Derrick a soupiré, le son lourd dans le salon calme. « Tu as raison. On a été tellement concentrés sur tout le reste, les garçons ressentent probablement nos vibrations. » Il a tendu la main, donnant à Ethan, qui était blotti entre eux, une légère caresse sur la tête.
« On leur a promis un autre pique-nique à la crique, tu te souviens ? » a proposé Sarah, une lueur d'espoir se rallumant dans ses yeux. Leur refuge secret était la crique, une plage en forme de croissant enfouie derrière un fourré qui ne pouvait être atteint que par un sentier sinueux et étroit. Le bruit des vagues qui se brisaient emportait leurs angoisses, ce qui en faisait un refuge pour eux.
« Excellent », a acquiescé Derrick, avec un sourire fatigué aux lèvres. « On pourrait apporter des sandwichs et peut-être de la salade de fruits. Ce dont on a vraiment besoin, c'est de soleil et d'air frais. »
Le samedi qui a suivi s'est levé clair et lumineux. Alors qu'ils chargeaient la camionnette avec une grande couverture de plage, un panier de pique-nique rempli de bonnes choses éclatantes et beaucoup de crème solaire, la tension de la semaine précédente a semblé fondre. Les jumeaux, bien attachés dans leurs sièges de voiture, ont gloussé et pleuré de joie devant le changement de routine.

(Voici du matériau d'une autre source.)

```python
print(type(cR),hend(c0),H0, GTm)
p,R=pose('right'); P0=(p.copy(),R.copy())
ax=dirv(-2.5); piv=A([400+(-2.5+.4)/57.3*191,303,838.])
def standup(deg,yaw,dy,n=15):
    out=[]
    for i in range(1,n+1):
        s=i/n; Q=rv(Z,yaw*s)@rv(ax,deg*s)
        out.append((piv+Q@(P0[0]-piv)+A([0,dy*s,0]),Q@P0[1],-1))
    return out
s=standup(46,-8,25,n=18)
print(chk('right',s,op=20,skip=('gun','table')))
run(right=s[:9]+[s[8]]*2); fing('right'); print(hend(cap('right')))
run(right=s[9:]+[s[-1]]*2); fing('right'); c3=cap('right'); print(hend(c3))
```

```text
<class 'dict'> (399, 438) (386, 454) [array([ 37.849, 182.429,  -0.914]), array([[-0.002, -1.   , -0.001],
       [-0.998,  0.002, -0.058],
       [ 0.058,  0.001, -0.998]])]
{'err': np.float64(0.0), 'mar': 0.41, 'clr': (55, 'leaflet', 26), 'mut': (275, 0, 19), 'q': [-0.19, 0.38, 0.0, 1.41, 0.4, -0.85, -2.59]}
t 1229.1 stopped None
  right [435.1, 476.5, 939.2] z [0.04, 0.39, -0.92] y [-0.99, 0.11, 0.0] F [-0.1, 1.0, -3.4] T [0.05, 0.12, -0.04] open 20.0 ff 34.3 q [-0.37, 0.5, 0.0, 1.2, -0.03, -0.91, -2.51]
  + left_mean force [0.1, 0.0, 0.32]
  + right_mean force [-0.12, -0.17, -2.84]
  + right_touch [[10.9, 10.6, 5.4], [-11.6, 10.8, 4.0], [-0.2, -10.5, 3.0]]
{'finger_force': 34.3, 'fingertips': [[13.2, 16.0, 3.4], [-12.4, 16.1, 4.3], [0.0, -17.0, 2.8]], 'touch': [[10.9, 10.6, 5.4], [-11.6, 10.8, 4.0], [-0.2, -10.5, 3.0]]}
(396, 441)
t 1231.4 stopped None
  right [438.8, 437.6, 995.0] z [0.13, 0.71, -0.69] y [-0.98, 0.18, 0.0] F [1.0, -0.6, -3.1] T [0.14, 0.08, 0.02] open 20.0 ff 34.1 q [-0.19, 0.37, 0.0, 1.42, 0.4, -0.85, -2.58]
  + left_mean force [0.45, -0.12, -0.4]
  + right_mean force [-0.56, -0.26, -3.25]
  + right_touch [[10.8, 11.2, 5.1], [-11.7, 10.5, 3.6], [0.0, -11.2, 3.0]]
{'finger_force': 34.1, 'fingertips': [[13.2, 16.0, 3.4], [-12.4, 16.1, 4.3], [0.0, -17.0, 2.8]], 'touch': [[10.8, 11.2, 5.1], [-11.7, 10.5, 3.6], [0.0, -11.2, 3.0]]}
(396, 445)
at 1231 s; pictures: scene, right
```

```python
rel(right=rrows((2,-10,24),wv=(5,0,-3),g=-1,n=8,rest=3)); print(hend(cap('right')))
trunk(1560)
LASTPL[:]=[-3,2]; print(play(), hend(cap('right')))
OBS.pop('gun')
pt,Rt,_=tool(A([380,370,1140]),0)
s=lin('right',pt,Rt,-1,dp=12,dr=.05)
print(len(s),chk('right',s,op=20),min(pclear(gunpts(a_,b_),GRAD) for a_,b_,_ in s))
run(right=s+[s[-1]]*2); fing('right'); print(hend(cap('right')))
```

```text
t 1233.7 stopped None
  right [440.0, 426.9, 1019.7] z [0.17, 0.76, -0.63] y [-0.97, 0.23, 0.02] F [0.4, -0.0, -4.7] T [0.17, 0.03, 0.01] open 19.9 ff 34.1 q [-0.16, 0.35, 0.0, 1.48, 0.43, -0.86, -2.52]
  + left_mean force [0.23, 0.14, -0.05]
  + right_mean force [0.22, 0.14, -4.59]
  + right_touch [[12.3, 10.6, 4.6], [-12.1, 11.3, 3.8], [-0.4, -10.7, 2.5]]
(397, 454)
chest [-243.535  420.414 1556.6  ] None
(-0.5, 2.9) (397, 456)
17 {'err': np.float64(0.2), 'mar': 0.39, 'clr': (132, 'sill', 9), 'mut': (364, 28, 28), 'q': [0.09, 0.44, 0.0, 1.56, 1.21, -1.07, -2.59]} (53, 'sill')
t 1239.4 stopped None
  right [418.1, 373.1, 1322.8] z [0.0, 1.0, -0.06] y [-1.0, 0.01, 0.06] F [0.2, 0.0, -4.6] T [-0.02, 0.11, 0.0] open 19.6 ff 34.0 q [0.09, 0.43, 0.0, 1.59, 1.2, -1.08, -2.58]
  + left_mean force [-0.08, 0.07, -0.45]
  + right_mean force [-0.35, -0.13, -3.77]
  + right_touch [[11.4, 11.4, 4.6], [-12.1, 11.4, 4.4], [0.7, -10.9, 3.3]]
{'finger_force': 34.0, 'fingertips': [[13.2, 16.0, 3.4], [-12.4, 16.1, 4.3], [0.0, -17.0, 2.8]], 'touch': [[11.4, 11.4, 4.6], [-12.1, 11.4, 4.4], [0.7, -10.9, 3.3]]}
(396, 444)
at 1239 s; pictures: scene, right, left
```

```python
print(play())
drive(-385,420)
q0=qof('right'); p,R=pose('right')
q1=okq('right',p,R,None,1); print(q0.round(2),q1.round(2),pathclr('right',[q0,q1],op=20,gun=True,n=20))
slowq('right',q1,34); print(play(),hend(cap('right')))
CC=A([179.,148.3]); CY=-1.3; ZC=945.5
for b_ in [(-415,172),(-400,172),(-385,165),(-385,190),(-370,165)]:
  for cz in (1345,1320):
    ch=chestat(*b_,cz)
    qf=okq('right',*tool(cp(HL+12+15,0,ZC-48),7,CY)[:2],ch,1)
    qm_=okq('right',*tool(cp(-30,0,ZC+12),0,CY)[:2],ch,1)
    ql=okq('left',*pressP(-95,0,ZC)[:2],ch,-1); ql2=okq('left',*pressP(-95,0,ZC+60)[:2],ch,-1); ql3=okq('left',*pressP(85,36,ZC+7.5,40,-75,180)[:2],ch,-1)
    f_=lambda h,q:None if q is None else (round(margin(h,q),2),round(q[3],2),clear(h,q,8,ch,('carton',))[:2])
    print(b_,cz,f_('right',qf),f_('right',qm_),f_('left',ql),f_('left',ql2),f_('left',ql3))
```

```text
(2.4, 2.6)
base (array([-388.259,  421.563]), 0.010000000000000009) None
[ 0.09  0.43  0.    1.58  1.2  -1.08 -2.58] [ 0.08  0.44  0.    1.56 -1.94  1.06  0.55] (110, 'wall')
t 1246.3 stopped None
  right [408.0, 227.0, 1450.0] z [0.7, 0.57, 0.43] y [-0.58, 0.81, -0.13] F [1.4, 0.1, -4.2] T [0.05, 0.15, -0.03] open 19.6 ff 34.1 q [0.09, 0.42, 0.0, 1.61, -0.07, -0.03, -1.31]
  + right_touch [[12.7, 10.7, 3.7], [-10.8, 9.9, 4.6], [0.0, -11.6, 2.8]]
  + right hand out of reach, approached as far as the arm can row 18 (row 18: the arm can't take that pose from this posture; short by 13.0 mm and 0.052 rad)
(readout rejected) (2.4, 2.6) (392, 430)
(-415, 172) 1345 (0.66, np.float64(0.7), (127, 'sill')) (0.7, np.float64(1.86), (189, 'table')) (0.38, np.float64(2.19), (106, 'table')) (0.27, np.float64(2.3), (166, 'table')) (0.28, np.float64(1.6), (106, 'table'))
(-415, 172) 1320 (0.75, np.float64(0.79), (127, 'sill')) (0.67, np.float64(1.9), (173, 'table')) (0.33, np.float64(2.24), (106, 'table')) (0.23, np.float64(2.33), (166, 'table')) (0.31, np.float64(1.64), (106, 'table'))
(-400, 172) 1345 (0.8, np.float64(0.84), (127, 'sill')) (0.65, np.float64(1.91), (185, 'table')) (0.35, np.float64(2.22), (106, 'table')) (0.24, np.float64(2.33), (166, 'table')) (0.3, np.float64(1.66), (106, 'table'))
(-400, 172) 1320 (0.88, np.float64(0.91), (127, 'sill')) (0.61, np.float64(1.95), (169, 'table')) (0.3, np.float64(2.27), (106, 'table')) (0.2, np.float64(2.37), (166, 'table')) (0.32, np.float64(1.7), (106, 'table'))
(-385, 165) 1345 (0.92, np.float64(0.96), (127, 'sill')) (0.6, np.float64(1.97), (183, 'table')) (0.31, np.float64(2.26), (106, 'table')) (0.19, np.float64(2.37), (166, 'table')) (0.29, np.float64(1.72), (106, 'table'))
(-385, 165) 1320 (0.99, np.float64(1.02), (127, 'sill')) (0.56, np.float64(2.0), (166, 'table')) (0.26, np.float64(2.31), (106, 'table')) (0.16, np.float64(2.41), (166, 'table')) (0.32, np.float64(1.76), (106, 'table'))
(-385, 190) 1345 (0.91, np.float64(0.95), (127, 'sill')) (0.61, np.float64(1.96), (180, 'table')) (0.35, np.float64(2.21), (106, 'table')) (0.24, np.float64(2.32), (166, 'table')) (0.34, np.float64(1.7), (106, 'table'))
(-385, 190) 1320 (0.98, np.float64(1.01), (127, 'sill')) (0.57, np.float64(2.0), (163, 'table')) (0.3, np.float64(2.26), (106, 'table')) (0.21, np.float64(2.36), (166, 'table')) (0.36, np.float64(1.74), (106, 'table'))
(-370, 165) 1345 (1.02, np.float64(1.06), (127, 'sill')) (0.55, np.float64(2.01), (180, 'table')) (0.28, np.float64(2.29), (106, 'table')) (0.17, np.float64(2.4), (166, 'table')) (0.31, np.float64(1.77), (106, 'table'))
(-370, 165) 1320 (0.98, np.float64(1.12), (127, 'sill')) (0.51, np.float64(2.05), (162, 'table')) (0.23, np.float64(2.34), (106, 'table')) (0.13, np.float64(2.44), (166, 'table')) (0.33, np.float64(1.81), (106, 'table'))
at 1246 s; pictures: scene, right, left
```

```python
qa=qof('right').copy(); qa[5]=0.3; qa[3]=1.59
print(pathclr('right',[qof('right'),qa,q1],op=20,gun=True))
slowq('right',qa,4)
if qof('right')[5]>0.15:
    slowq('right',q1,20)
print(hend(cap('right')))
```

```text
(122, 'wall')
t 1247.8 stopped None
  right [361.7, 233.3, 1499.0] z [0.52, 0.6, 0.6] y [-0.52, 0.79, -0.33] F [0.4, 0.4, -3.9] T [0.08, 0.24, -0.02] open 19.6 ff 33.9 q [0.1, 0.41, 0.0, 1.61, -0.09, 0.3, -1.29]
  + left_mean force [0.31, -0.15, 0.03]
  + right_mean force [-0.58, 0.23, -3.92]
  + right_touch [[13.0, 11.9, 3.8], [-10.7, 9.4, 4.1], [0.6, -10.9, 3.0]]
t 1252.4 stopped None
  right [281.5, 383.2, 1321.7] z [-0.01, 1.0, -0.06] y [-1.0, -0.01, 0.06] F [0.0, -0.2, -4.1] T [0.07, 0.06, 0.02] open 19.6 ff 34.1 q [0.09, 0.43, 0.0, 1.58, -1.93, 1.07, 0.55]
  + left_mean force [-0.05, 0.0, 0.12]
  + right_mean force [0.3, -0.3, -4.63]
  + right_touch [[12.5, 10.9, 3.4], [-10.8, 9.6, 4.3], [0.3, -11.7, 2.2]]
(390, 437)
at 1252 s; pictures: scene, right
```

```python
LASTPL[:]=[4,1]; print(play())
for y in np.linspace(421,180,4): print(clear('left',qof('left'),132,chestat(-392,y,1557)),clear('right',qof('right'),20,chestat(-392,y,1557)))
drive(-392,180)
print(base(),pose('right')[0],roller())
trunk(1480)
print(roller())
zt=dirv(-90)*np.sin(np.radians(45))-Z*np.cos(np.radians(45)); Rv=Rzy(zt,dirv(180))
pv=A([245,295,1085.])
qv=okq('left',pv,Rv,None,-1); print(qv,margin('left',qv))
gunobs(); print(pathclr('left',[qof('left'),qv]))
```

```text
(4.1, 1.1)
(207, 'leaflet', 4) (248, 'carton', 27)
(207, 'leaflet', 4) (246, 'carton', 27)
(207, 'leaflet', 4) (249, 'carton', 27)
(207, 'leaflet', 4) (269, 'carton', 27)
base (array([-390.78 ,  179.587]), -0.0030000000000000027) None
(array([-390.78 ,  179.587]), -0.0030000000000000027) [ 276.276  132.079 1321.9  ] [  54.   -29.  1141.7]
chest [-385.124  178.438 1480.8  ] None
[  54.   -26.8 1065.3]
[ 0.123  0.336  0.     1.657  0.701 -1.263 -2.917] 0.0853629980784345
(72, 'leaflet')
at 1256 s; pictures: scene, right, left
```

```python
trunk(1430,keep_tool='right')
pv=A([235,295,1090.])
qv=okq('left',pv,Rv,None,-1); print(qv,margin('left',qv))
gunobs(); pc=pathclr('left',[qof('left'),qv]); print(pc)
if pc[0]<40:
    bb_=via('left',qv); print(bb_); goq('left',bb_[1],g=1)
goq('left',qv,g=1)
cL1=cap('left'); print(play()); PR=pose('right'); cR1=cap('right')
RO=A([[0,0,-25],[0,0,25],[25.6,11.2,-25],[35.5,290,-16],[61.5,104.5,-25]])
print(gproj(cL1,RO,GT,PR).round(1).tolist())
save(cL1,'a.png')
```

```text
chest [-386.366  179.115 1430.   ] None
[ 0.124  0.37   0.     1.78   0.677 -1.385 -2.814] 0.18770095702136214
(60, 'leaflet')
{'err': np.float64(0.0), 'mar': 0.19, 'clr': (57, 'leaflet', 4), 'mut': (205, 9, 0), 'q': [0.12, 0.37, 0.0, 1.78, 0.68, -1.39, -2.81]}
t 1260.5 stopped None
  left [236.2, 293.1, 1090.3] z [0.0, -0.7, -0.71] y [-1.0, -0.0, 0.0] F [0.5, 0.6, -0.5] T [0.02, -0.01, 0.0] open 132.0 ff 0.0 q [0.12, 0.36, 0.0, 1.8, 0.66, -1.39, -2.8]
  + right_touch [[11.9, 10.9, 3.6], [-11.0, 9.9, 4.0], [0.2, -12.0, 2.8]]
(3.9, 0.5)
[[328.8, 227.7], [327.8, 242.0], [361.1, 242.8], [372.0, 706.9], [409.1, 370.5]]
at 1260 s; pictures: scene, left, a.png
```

\Il y a eu un silence agréable sur le trajet vers la crique, interrompu seulement par les gloussements occasionnels de l'arrière.
Un soupir de soulagement collectif est sorti de la voiture alors qu'ils arrivaient dans la clairière surplombant le rivage.
Ils ont été accueillis par l'arôme habituel des aiguilles de pin et de l'air salé. Sous l'abri d'un grand chêne, avec ses branches créant un auvent naturel au-dessus d'eux, Sarah a posé la couverture. Derrick a déballé le panier de pique-nique, ses mouvements retrouvant leur aisance habituelle.
Ethan et Léo, libérés de leurs sièges de voiture, ont tendu la main vers l'herbe douce avec une joie non coordonnée. Sarah les a aidés à ramper, leurs babillements excités remplissant l'air.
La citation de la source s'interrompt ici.